The Trump administration is also supportive of the effort, as the Interior Department in September lifted restrictions on seismic studies to probe how much oil is under the refuge.
Former government officials and environmental groups have expressed doubt that drilling in the refuge can meet Republicans' expectations of raising $1 billion for the government over 10 years, with oil prices hovering around $50 a barrel and steep competition from natural gas in the nation's shale regions.
“This bill would give away Arctic Refuge oil to China and other countries hungry for exports,” said Adam Kolton, executive director of the Alaska Wilderness League, in a statement Wednesday night. “It would allow roads, pipelines, gravel mines and well pads to be erected across the entire birthing grounds of the Coastal Plain, where caribou calve and where polar bear mothers den. Nothing in this bill can magically make these fantastical revenue assumptions materialize.”

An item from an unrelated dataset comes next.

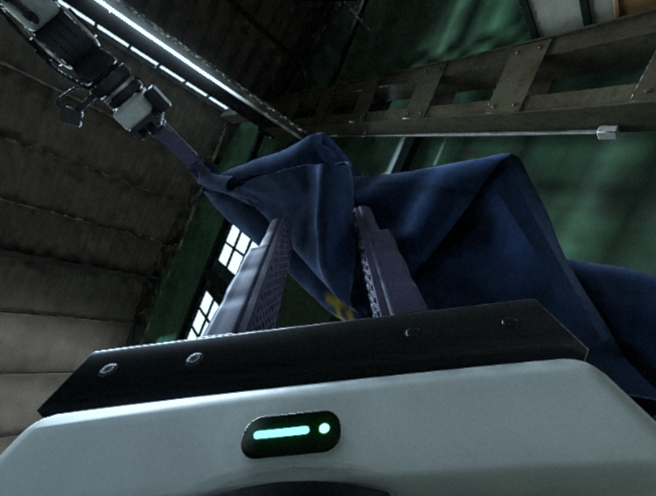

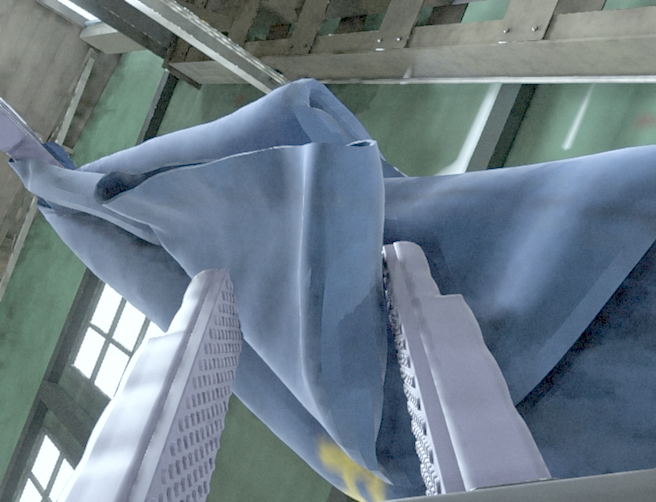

Murkowski, in introducing the bill Wednesday, said the Congressional Budget Office estimates the legislation will raise $1.092 billion over the 10-year budget window. Between royalties and federal income taxes, she said, energy development would “raise substantially greater revenues.”
The legislation calls for the first lease sales for drilling in the refuge to occur within four years. It would split in half revenues raised from energy development between Alaska's state government and the federal government.
Alaskan politicians are especially eager to tap the refuge because oil production in the state has fallen from more than two million barrels per day in the late 1980s to under a half-million barrels per day — a big deal in a state whose government provides residents an annual check from oil revenue.